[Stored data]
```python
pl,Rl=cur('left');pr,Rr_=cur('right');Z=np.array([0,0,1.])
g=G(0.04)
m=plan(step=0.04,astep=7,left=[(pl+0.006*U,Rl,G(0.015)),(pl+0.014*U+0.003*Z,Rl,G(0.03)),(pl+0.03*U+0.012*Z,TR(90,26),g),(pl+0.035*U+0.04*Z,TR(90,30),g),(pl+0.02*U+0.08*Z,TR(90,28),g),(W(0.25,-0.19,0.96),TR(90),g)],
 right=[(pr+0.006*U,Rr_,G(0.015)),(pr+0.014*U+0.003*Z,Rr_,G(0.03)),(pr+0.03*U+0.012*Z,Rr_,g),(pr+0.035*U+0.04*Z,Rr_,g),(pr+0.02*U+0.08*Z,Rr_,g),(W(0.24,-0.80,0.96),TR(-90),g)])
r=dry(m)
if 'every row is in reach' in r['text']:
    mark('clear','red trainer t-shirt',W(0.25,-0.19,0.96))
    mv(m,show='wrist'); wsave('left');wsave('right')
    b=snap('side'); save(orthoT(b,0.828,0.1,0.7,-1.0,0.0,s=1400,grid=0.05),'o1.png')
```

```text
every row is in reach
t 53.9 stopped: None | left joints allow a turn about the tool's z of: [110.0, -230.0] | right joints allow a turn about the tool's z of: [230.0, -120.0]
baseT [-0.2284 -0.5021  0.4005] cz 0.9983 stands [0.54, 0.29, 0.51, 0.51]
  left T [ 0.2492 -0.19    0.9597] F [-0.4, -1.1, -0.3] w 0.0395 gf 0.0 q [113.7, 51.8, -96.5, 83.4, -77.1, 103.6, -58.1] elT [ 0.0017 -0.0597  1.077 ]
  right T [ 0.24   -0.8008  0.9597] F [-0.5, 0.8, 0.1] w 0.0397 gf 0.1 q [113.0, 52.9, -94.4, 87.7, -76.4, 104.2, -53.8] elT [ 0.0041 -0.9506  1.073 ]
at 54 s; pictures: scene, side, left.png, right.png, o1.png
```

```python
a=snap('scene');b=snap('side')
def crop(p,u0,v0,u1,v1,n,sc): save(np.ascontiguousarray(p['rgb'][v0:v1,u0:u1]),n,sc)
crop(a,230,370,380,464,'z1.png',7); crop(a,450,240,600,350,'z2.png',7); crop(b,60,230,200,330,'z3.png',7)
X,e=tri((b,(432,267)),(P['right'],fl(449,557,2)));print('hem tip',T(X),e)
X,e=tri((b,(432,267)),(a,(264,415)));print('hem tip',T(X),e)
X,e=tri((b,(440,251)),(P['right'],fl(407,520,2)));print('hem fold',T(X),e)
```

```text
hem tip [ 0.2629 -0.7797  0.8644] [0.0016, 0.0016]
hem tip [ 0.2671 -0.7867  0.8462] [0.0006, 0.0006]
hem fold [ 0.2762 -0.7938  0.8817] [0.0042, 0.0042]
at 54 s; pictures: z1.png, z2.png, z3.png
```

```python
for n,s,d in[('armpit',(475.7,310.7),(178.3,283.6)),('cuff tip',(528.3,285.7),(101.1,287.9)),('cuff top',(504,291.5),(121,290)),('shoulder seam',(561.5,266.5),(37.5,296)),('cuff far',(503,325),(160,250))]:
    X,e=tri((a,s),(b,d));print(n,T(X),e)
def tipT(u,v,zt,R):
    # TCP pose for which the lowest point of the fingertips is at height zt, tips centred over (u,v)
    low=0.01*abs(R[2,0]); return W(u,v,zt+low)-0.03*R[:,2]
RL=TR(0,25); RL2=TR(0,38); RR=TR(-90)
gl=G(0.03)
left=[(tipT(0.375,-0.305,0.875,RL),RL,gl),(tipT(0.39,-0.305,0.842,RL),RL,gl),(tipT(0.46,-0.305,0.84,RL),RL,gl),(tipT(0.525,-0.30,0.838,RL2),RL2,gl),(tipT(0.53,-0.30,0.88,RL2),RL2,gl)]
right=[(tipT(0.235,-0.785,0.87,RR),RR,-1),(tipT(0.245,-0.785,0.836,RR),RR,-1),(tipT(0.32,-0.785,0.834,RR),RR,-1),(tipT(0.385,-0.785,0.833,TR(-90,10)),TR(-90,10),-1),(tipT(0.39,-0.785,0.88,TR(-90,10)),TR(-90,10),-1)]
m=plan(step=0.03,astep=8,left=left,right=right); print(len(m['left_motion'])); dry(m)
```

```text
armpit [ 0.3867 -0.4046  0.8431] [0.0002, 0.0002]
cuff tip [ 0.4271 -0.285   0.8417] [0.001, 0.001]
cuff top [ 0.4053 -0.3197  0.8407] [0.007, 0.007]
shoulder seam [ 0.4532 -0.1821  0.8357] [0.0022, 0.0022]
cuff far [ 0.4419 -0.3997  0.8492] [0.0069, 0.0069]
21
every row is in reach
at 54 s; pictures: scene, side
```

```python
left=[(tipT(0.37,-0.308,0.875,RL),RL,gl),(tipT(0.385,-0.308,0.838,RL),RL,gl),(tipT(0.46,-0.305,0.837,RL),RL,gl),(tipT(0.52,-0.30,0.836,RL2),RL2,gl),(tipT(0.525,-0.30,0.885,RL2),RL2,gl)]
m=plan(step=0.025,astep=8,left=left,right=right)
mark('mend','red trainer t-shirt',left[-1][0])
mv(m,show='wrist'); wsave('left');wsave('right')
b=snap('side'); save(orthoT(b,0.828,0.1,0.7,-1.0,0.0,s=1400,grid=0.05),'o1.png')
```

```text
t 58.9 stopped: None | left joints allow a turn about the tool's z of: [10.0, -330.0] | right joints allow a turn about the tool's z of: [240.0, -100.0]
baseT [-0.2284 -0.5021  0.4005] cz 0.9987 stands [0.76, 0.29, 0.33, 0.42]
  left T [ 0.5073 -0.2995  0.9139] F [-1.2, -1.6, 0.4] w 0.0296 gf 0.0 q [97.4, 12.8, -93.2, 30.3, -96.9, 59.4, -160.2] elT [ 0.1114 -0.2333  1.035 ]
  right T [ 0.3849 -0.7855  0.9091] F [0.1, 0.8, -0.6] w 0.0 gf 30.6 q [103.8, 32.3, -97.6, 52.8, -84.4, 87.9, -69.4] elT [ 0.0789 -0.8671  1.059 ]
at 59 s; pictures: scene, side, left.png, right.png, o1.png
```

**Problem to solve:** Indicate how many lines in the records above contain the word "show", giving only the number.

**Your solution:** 2